It's a comic book. She's talking about a comic book, not me, I remind myself as I wrestle with the urge to grab her face and kiss her hard. I can hardly stay in my chair.
"So you think people can do bad things for good reasons?" I press, and I'm relieved she doesn't seem to notice how suspiciously anxious I am for her answer.
"Of course." She pauses, fries held in midair, thinking it through. "Yes." She nods, more convinced every second. "It happens all the time. And I'm in no place to judge. I'm always doing stupid things for stupid reasons, and I should know better."
I'm twisting her innocent confession and making it into something that applies to me and the idiot decisions I've been making for the last few years. The ones even I can't really come to terms with. She's talking about Magneto and her little accidental foray into arson.
This has nothing to do with the lifestyle I live and the sacrifices I have to make and keep making.
She won't be able to reconcile with them because even I have a hard time with it, and I have no choice but to do what needs to be done, like it or not.
Guilt and hopeless frustration rip through me like a wild dog pack on the scent of a kill.
"You ready to get outta here?" I ask, and she wordlessly sweeps the few scraps of leftover food and garbage into a pile, I throw it out, and we head to the car.
"Is this date over?" she asks when I have her door open.
Her feet hang half off the curb and she rocks back and forth, an inch away from me and then into the car interior, an inch closer and then back again.
"Completely your call."
I hold still, one hand on the car door, one on the roof, every nerve tensed to keep from kissing her right into the car, into the backseat, kissing her until it goes a lot damn further than kissing, to a place we can't get back from.
She sucks her bottom lip in and chews on it, and I have to hold back a groan, because I want to suck on that lip. I want to suck on her.
"I want to stay with you longer." It's so blunt, she can't possibly mean for it to be a come on, but I'm so turned on, I'm about to make a dent in my hood from gripping it so damn tight. "I have to be home by midnight or my grandparents will freak out. But that's hours away. Can we go somewhere?"
"Yeah. Yes. Of course."
I should kiss her. I want to, but this moment is damn close to perfect, and I don't want to mess with it. So, instead, I get in the car and we go.
The beach is half an hour away. I'd take her to my family's rental, but Remington has been stationed there in a Jack-and-pot coma for weeks.
She interrupts my thoughts, "My grandparents have a house right on the ocean." I nod and she programs the address in the GPS for me, then warns, "As long as we don't get crazy, we can hang out there."
"I'm not the fire-starter," I point out, and regret it instantly.
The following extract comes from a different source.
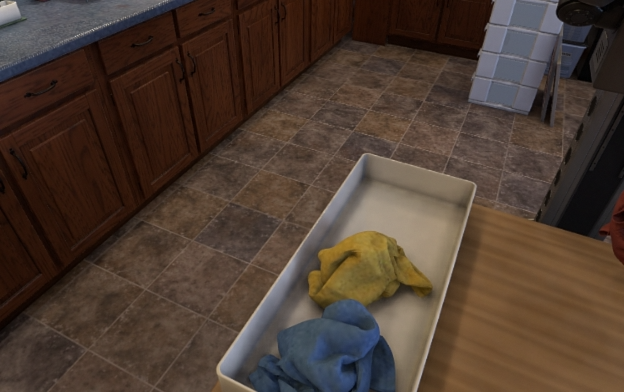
Nothing like setting everything to rights just to potentially piss her off a second later.
Her laugh starts out low and deep in her throat and bubbles through the whole car.
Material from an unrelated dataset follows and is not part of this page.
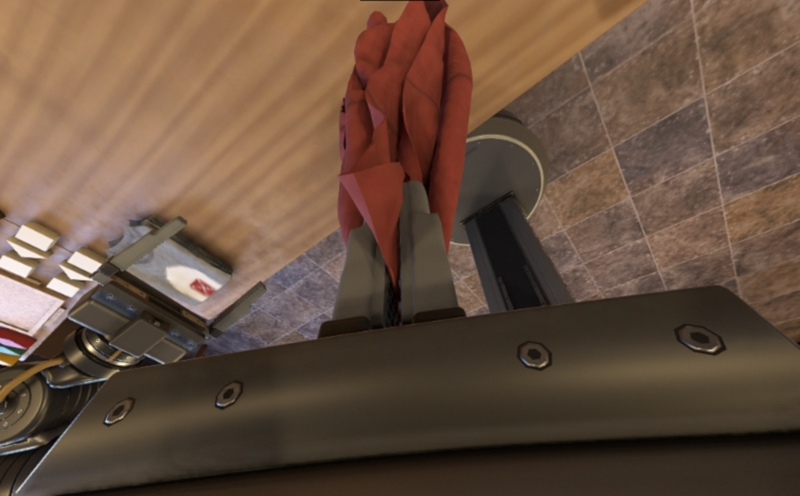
"Accidental fire-starter, asshole." She punches my shoulder and gives me a glare that's offset by a wide grin. "At least, lighting the orchard up was an accident."
The sound of her laughter makes me comfortable enough to ask. "So, what were you lighting up that night?"
She presses her hands over her eyes and moans, "It's too embarrassing."
She's kicked off her boots and peeled off her socks, and now she puts her little feet with their glittery-red-painted toenails on the dashboard.
I usually have a set-in-stone rule that no one puts anything on my dashboard, especially feet. But, for this girl, I'm willing to make major exceptions.
"Tell me. I won't laugh at you," I promise, watching as she gathers her hair up on top of her head and makes this messy bun.
"I'll tell you mine if you tell me yours," she singsongs, letting all that hair swirl around her shoulders in long, sexy pieces that brush into the deep v-neck of her shirt and the soft press of her tits.
"Mine?" I push the pedal to the floor, speeding past the clumps of marsh grass and white sandy dunes, then let up and relax. I need to keep cool, keep my head, but it’s not easy with her around. "Mine isn't exactly mine. It's complicated."
She picks her foot up and points at me with her toes, making the glitter sparkle.
"Everything with you is complicated." I try to smile, but it's panicky. She really has no idea just how true that is. "Well, I'm an open book. I was burning a pile of crap from my ex-boyfriend. He spent the summers with his grandparents, so I wanted him to see the bonfire and me and really get a handle on what a dumbass he was and what he lost when I dumped his sorry ass. I know, it was totally melodramatic, but I was a little bit drunk and really emotional that night, so I’m not apologizing for it. Anyway, of course, I forgot that he was partying with his stupid friends since he just got out of jail and all. So it was just his grandparents, but his grandfather had put all this pesticide down that morning, and apparently it was super flammable. And I might have been a wee bit drunker than I felt, so I wasn't any help in putting it out."